Book Read Free

Hierax: Star Guardians, Book 4

Page 19

by Ruby Lionsdrake


  “Not at all, but they came up on the console that you pointed to a few days ago and said was the interface for engineering.”

  “I may have to come up there.”

  “To show me your goofy hat?”

  Indi blushed, realizing the comm must have been open still, and that Asan had heard her joking about libidos and cold showers. She hoped he hadn’t heard any kissing sounds earlier, especially when she remembered Hierax moaning as she rubbed his chest. At the time, she’d found it flattering. But she’d also thought they had some privacy.

  “Indi?” Hierax waved her over, closing the comm channel. Firmly. “I’m going to give you the hat and show you a few things.”

  “Of course.” Nerves danced in her stomach at the idea of being involved in something crucial when she had no idea how to read Zi’i or what anything here was, but she tried not to look daunted. “I’ve been waiting for days for you to let me hold one of your tools.”

  “Was this one of the ones you imagined?” He lifted the mixing-bowl-hat and placed it on her head.

  “Not exactly.”

  He combed his fingers through her braids, parting a few so that a couple of prongs reached through and touched her scalp. “These are neat.”

  “The prongs stabbing me in the head?” she asked.

  “No, your hair. The braids.”

  “Oh.” She wondered what he would think if she confessed that she had short hair and those were extensions that had been braided in. “Thanks. I was hoping for sexy, but neat will do.”

  He grinned. “The sexy parts are lower.”

  He outlined an hourglass shape with his hands, and she laughed, even if it was silly. He was silly. But maybe that was all right. She’d done serious before, and it hadn’t ended well. Someone who could make her laugh when a spaceship was rattling itself to pieces all around her wasn’t bad to have.

  “Given a chance,” she said, “I think I can make you come to appreciate the allure of my hair touching you.”

  “I’m open to experimentation.” He stuck a finger under the hat and flicked something.

  Indi twitched in surprise as it came on. Something like a video game display appeared before her eyes. Almost in her eyes. It didn’t seem like a holographic display; it seemed like she was inside of a virtual reality. She could still see Hierax and the outline of the engines, but they had faded to a shadowy gray. The game or whatever it was displayed much more brightly, a big clear tank with water in it and corks sticking in holes on the sides. A couple of corks looked loose, like they might fall free, allowing water to spill out.

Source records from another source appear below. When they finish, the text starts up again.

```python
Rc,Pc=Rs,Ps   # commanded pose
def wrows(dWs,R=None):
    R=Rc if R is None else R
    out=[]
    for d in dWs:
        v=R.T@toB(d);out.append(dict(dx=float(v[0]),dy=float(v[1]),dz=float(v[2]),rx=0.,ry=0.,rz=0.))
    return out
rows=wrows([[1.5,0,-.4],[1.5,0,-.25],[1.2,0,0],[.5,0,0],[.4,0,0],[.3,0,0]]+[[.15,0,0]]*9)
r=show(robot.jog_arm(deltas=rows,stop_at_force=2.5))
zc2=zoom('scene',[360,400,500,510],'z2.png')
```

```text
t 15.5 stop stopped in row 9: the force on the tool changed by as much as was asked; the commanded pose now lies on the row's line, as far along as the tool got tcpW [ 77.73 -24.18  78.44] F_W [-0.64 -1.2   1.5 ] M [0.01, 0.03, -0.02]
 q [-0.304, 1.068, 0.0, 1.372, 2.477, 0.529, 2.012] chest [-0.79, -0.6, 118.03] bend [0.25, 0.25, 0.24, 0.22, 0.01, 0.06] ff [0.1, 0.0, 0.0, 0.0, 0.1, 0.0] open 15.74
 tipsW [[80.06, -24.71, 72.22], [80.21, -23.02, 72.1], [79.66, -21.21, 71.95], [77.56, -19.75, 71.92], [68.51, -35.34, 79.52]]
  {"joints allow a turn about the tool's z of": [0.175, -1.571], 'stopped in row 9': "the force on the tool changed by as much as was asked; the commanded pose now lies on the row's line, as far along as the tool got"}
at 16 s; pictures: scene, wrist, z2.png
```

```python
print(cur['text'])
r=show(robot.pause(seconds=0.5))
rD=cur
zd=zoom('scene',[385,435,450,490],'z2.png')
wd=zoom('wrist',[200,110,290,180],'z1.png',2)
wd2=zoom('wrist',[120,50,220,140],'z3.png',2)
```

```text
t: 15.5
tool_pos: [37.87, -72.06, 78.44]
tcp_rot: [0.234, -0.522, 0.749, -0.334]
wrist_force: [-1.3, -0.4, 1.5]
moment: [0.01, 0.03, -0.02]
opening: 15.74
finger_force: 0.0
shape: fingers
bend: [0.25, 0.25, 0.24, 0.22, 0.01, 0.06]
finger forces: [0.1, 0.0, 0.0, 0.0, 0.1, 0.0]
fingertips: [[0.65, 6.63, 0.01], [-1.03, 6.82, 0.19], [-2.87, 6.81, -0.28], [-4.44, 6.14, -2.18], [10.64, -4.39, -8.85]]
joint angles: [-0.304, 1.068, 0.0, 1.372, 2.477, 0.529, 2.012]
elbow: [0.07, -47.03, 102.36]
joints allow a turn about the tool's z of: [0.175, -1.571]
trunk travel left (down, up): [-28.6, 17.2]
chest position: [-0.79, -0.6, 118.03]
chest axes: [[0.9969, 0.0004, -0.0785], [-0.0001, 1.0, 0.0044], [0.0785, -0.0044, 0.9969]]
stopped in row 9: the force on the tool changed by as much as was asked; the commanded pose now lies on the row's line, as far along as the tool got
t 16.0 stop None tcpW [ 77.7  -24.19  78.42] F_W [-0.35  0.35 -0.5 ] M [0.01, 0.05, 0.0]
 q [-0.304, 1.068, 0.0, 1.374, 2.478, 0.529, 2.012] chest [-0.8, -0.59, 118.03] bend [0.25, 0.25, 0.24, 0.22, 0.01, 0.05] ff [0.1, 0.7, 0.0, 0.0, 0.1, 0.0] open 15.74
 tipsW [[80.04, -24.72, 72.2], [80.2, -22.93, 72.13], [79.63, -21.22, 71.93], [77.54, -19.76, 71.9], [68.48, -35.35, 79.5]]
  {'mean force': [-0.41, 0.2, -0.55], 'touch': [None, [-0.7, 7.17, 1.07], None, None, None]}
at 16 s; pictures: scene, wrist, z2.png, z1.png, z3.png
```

  “You see the engines?” Hierax asked.

  “The engines? I see a water tank.”

  “Good. That’s—hm, this is too complicated to explain quickly, but it’s something I made during the war, when I often had to interface with Zi’i tech, even though I couldn’t read their language or understand any of their computer languages. With some AI translation help, I made this. It’s an interface that allows us to interact with Zi’i tech, with the computer doing all the understanding and then translating things into a very simplified version that we can understand. There are corks, right?”

  “Yes.”

  “You have to keep the corks in the tank and the water from falling below the red line. In reality, you’re making adjustments to keep the engines from red-lining, but the computer—” Hierax rapped a knuckle against the metal hat, “—is doing the hard work, and you’re just playing a game.”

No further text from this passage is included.